After photographing the Republican National Convention in Tampa, Florida, and the Democratic National Convention in Charlotte, North Carolina back to back, Lucian Perkins shared his thoughts from on board a train to Philadelphia:

Buttons, Hats, Signs, Red, White, and Blue colors are everywhere. They aren’t kidding when they say that political conventions are a circus-like atmosphere. These are some of the familiar signposts that both the Democratic and Republican National Conventions share along with the excitement of being in a hall with thousands of like-minded partisans.
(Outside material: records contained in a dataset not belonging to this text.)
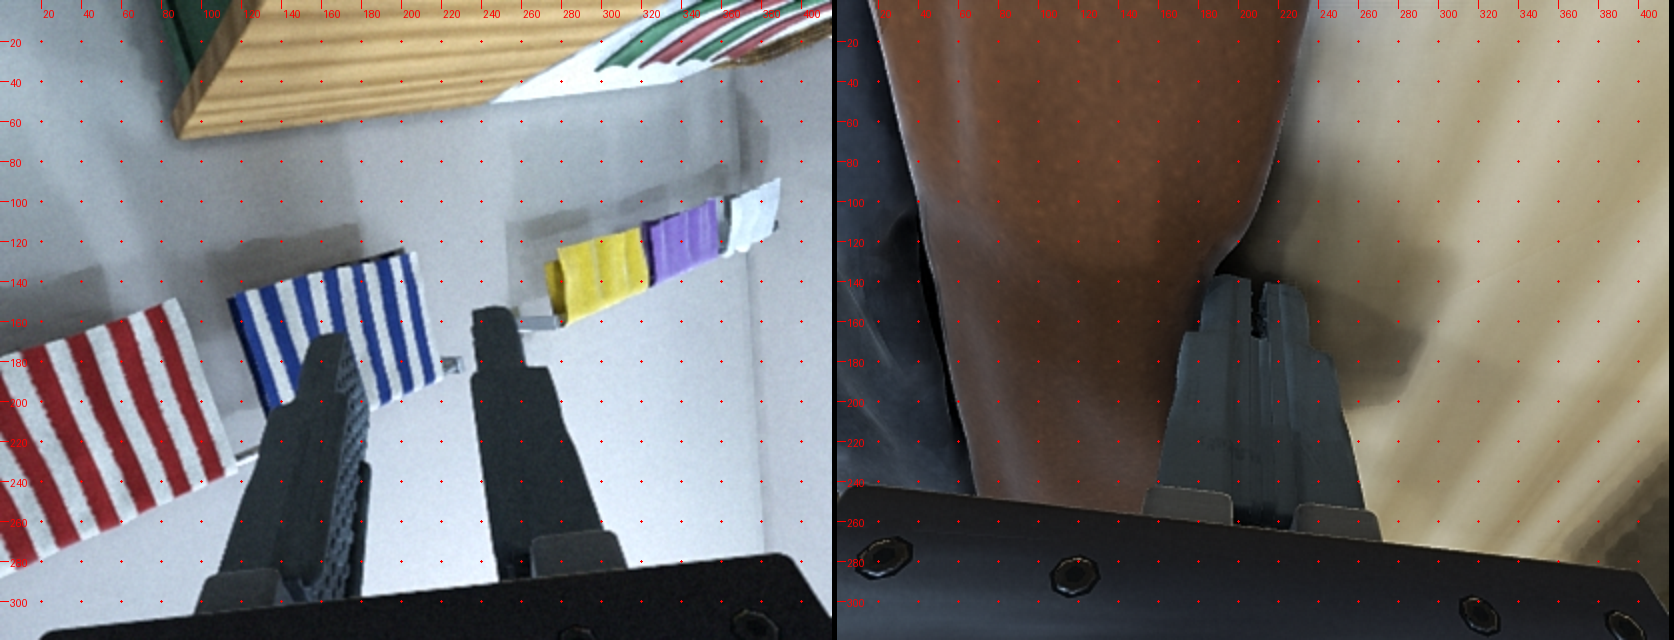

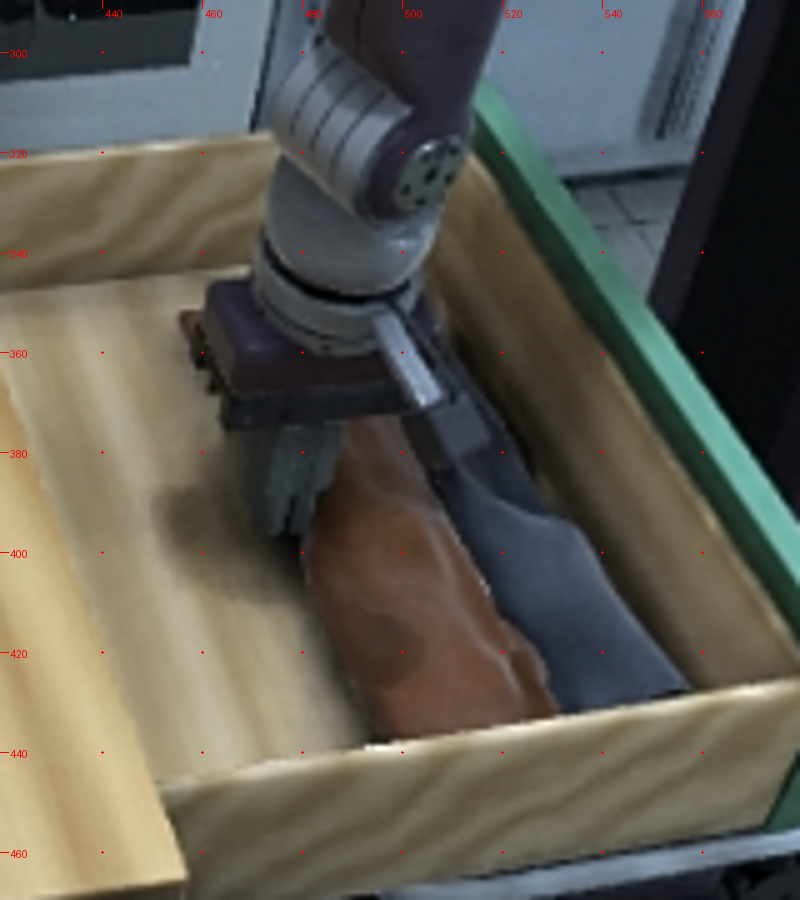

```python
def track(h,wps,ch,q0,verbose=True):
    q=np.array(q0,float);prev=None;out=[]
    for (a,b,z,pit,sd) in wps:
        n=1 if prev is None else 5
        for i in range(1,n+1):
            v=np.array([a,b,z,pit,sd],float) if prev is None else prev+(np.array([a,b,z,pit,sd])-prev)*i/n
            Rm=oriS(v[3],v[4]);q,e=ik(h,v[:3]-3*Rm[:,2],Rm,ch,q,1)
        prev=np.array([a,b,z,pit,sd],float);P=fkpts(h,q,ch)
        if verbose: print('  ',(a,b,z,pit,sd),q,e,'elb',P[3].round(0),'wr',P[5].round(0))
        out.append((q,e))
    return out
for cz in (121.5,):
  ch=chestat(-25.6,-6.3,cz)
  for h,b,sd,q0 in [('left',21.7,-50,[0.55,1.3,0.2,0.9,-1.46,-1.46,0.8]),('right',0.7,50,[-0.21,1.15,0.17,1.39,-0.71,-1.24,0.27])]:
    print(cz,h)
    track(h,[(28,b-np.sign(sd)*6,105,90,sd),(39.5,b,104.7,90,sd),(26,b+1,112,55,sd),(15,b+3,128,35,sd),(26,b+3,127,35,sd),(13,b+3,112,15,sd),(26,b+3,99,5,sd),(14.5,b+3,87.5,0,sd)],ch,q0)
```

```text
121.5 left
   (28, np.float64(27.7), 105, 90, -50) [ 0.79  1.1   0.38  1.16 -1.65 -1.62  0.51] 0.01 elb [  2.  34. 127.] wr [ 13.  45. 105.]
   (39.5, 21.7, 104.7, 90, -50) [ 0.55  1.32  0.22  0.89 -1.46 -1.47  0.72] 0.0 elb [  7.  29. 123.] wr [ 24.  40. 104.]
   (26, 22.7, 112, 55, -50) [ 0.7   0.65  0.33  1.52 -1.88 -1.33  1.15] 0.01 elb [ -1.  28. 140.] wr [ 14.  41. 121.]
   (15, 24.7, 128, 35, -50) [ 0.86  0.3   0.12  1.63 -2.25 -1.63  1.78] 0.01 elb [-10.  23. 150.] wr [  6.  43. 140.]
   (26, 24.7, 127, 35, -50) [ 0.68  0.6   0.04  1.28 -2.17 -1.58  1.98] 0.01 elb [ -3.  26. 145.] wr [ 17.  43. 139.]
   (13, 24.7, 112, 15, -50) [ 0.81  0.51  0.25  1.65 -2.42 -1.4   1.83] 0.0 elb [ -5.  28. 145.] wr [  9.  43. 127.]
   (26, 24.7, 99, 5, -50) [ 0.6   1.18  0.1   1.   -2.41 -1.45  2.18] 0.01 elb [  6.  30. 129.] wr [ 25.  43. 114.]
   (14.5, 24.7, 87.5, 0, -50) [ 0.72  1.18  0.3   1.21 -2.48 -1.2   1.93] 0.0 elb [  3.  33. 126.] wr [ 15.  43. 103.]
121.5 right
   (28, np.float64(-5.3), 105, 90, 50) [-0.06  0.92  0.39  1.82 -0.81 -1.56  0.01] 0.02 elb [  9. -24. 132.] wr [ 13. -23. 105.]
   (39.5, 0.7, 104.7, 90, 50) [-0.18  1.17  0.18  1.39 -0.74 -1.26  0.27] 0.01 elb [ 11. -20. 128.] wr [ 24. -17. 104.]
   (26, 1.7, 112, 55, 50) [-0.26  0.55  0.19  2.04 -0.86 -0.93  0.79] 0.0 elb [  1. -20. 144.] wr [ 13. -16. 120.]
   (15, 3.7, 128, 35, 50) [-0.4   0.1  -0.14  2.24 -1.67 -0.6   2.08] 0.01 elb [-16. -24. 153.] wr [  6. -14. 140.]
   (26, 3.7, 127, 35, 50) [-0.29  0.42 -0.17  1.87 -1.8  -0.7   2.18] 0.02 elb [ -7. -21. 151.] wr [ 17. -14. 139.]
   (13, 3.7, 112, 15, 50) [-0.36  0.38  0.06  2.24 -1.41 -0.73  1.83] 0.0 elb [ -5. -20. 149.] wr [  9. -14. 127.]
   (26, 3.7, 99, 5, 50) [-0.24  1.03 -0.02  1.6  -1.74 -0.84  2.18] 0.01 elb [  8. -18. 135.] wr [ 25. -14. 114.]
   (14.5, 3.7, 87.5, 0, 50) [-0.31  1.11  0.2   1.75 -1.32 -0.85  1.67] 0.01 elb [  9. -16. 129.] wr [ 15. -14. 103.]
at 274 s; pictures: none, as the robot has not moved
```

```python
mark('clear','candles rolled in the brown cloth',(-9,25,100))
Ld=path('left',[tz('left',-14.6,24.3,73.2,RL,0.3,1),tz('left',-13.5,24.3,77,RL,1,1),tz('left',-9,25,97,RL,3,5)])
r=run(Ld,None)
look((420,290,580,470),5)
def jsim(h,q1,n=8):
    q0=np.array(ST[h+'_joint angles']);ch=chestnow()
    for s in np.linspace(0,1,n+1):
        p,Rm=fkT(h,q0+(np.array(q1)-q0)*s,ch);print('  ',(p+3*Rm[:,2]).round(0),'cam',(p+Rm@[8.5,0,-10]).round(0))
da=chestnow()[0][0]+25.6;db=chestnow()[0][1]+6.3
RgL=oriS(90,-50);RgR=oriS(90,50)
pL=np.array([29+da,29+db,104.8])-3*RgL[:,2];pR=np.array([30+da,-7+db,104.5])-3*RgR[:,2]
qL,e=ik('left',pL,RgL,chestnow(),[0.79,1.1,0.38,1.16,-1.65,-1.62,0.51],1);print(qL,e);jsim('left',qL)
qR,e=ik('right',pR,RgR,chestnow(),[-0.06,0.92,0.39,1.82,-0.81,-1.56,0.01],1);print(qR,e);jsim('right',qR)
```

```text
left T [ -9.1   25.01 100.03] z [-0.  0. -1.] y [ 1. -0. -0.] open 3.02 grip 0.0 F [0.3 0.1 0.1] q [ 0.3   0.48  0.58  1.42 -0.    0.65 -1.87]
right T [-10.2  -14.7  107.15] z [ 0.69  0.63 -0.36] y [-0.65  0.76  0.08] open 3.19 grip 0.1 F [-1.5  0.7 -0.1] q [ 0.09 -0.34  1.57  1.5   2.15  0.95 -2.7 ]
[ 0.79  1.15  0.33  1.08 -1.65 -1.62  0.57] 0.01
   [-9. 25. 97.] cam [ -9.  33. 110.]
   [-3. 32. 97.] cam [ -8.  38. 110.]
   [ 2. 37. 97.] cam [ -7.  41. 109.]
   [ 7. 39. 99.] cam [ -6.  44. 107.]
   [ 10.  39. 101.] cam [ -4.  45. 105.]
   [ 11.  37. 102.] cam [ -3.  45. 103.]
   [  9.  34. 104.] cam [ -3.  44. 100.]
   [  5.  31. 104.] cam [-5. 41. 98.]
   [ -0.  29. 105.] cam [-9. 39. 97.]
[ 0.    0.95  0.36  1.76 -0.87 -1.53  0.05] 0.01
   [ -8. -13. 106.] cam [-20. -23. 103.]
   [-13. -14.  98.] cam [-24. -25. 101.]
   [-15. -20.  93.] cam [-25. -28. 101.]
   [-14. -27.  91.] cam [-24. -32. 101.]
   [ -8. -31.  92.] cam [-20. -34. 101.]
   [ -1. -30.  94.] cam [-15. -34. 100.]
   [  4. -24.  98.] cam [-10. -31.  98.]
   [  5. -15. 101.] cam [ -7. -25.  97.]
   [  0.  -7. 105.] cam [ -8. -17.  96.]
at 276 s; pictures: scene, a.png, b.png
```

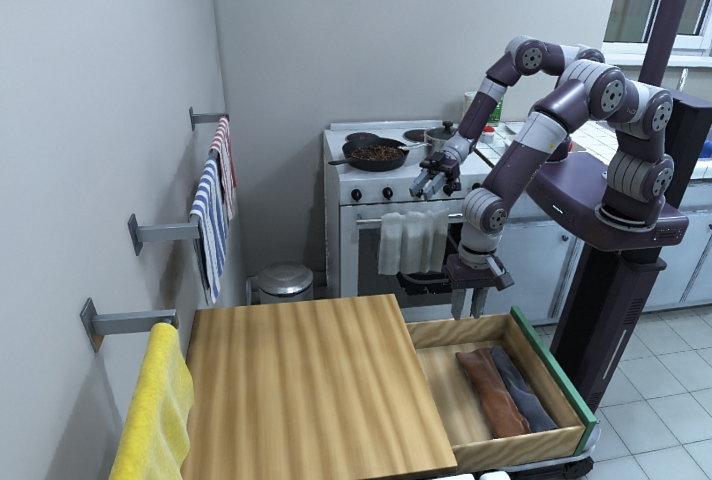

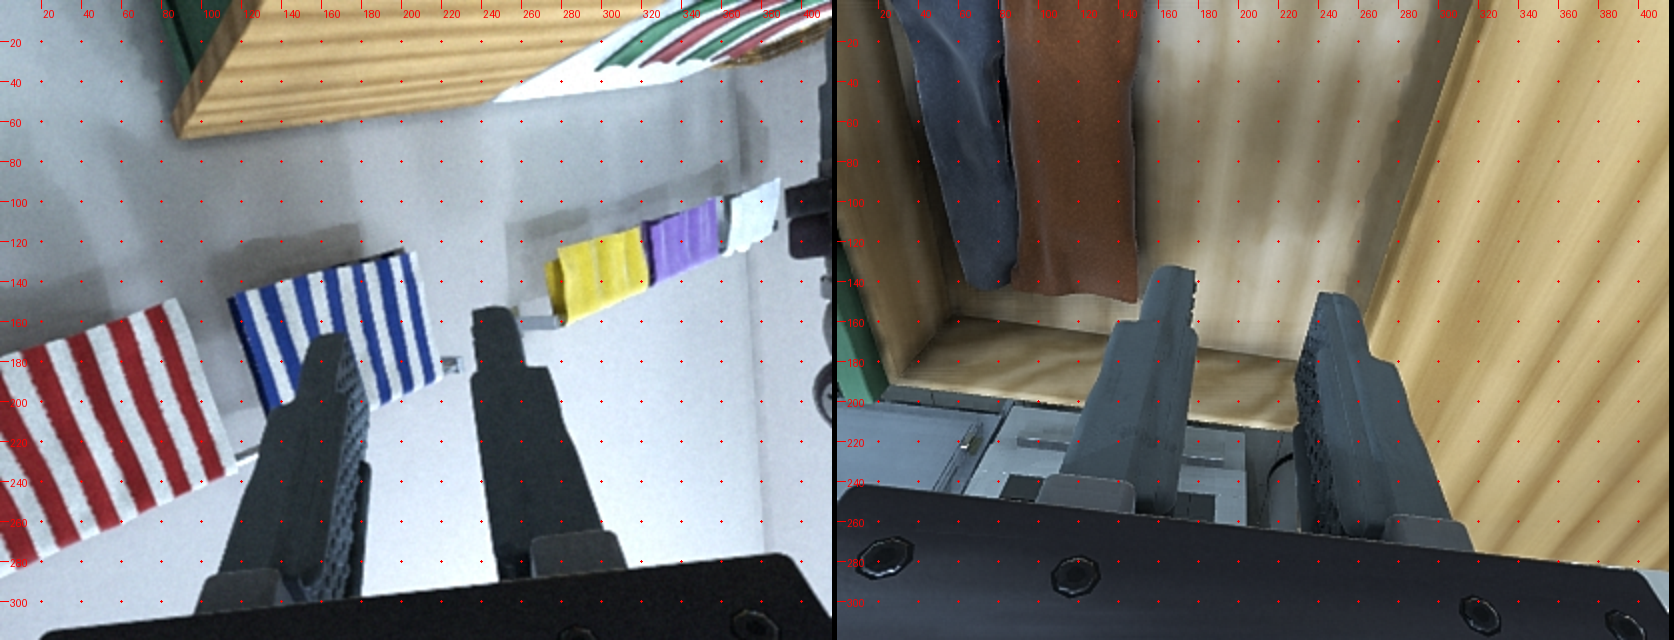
There were little or no policy or issue-oriented decisions made on the spot this year. There was little of the infamous smoke filled, backroom politics of yore or grand bargains that occurred in the storied past — JFK asking LBJ to become his vice-presidential nominee while RFK ran up and down the stairways of the Ambassador Hotel trying to stop it; Los Angeles, 1960 — or Ronald Reagan flirting with former President Gerald Ford before finally choosing George H. W. Bush at the last minute; Detroit, 1980. The biggest controversy was at the RNC in Tampa where many Ron Paul supporters were very angry with how their candidate and delegates were treated. For the Democrats in Charlotte, who have a greater reputation for intercenine squabbling, the only minor glitch was the wording of the party’s platform regarding God and religion. Supporting incumbent President Obama, everyone showed excitement with the hope of Four More Years.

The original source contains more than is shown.